Cannon quickly allowed Trump his request, and foreshadowed the latest development by adding that "[n]o additional filings" would be "permitted by" the order granting the president's intervention.
Now, the court has ruled as directed by the panel.
Cannon's first Monday order offers a conditional expiration date for her own embargo of the Jan. 21 injunction. The new order says the earlier order "will hereby automatically expire, without further order of this Court" on Feb. 24, 2026. This language, of course, leaves open the possibility that Cannon might change her mind.
In quick succession, Cannon's first Monday order also explained that "any former or current party to this action" may move "for leave to intervene, if warranted, and/or from timely seeking appropriate relief before that deadline." This section appears to be counseling the parties that the court's mind is, perhaps, not entirely made up.
The second Monday order, while considerably longer than the first order, makes short shrift of the outside groups' efforts to intervene.
"Upon careful review of the Motions and the related filings, and fully advised in the premises, the Court sees no basis to authorize nonparty intervention in this closed criminal proceeding—either on the unprecedented and unsupported theory of [Freedom of Information Act (FOIA)] access or on the flawed assumption that Volume II qualifies as a judicial record triggering the common law or First Amendment right of access," Cannon writes.

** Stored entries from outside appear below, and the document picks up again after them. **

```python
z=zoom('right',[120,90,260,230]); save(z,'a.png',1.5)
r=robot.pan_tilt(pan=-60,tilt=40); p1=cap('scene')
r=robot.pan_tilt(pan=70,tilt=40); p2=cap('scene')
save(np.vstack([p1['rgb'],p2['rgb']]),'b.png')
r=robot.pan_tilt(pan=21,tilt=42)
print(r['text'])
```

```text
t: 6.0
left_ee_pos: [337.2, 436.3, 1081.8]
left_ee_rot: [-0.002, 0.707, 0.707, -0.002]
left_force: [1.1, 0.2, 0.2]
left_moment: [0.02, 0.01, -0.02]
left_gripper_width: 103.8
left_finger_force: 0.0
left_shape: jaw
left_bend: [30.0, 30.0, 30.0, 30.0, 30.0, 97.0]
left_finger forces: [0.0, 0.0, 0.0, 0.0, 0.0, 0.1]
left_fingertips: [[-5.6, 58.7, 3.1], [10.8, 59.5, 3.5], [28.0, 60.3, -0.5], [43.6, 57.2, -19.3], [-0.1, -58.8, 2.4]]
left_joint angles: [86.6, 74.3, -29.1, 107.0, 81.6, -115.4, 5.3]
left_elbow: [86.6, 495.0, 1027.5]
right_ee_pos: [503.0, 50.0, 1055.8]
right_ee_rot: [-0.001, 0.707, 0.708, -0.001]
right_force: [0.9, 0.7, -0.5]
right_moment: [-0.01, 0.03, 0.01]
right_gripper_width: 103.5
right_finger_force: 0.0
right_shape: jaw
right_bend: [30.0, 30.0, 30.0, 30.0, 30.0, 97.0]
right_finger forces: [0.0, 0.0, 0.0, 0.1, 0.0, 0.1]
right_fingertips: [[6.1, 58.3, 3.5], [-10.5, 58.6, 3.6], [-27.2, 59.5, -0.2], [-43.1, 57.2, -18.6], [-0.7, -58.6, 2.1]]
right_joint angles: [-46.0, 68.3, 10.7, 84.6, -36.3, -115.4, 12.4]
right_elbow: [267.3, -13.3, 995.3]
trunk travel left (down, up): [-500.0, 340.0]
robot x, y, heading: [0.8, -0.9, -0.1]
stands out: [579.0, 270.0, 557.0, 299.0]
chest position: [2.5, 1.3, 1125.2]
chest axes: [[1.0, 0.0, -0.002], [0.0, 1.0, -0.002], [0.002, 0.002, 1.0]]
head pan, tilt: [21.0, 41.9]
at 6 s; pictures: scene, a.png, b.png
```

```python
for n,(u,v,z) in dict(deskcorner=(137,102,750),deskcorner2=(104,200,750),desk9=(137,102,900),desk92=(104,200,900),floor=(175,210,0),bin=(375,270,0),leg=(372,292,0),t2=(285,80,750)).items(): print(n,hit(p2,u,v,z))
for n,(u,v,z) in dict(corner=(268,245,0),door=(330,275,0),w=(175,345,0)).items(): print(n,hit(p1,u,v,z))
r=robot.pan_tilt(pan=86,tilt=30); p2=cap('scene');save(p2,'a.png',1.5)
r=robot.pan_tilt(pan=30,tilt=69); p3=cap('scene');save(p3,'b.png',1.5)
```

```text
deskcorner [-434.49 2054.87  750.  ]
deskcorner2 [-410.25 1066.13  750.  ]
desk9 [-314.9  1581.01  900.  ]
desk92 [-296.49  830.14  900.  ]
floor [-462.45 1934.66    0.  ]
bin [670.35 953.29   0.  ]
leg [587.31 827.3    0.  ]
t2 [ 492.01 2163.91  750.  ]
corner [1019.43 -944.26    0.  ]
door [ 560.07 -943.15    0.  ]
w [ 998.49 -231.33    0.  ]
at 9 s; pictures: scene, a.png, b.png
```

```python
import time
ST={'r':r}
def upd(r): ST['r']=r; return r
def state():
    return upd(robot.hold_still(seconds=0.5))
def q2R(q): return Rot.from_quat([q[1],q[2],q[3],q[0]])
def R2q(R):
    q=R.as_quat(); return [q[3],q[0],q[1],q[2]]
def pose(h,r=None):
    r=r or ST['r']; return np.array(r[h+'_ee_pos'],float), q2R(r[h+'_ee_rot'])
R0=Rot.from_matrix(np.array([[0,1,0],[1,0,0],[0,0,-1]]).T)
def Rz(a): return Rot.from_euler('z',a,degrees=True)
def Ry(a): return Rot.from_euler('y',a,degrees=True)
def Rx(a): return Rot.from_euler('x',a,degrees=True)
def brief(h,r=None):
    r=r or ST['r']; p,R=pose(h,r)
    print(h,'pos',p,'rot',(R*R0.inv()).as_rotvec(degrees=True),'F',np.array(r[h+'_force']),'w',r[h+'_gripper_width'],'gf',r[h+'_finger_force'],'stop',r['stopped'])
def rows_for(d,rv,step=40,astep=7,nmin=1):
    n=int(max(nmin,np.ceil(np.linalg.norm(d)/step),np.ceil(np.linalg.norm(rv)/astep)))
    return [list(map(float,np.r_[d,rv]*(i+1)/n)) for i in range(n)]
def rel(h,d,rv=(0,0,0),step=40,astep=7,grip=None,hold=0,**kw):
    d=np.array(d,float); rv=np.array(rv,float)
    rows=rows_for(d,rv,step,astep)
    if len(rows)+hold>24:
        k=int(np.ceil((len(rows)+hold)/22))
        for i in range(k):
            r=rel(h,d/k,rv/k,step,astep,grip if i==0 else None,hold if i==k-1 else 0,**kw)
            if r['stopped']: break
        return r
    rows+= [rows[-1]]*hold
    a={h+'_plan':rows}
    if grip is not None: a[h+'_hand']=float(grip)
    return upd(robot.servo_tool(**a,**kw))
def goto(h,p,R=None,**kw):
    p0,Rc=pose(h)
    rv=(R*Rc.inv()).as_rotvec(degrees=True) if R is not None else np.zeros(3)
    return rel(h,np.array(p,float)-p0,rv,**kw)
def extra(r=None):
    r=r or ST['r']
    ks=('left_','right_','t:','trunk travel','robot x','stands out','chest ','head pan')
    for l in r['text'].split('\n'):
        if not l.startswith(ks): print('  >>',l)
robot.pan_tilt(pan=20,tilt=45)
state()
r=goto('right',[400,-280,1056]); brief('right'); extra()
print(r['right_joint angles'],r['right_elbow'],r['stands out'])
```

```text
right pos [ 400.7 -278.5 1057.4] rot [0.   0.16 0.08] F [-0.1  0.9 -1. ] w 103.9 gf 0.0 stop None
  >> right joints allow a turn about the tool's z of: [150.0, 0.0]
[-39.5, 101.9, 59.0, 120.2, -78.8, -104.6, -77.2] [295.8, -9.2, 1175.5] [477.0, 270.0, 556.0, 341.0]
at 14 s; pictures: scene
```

To hear the judge tell it, FOIA law "does not provide a basis to authorize intervention" for either group due to the nature of the case.
"This theory of FOIA intervention in a criminal case is unsupported in law and unprecedented in scope," the second Monday order goes on. "This is a telling and unsurprising comment on prospective intervenors' FOIA theory—which defies the limits of third-party intervention in criminal cases."
Separately, the groups pushed for the release of the second volume under a combined theory of common law and First Amendment access.
Here, Cannon is withering, at length (emphasis in original):
This theory rests on the necessary assumption that Volume II is a "judicial document" or a "judicial record" subject to the public right of access under the common law and the First Amendment. It is not. No part of Volume II was attached by any party to a substantive motion for resolution on the merits. It was not admitted into evidence or attached as an exhibit to any motion or pleading. It was not filed on the docket (although failure to docket is not alone dispositive in the judicial-document query, to be sure). And no defendant ever maintained Volume II or retained it for submission to this Court as part of their substantive motion.
In the end, both the Knight First Amendment Institute and American Oversight received Cannon's response as requested and directed – just not the one they wanted: a flat direction to take a hike.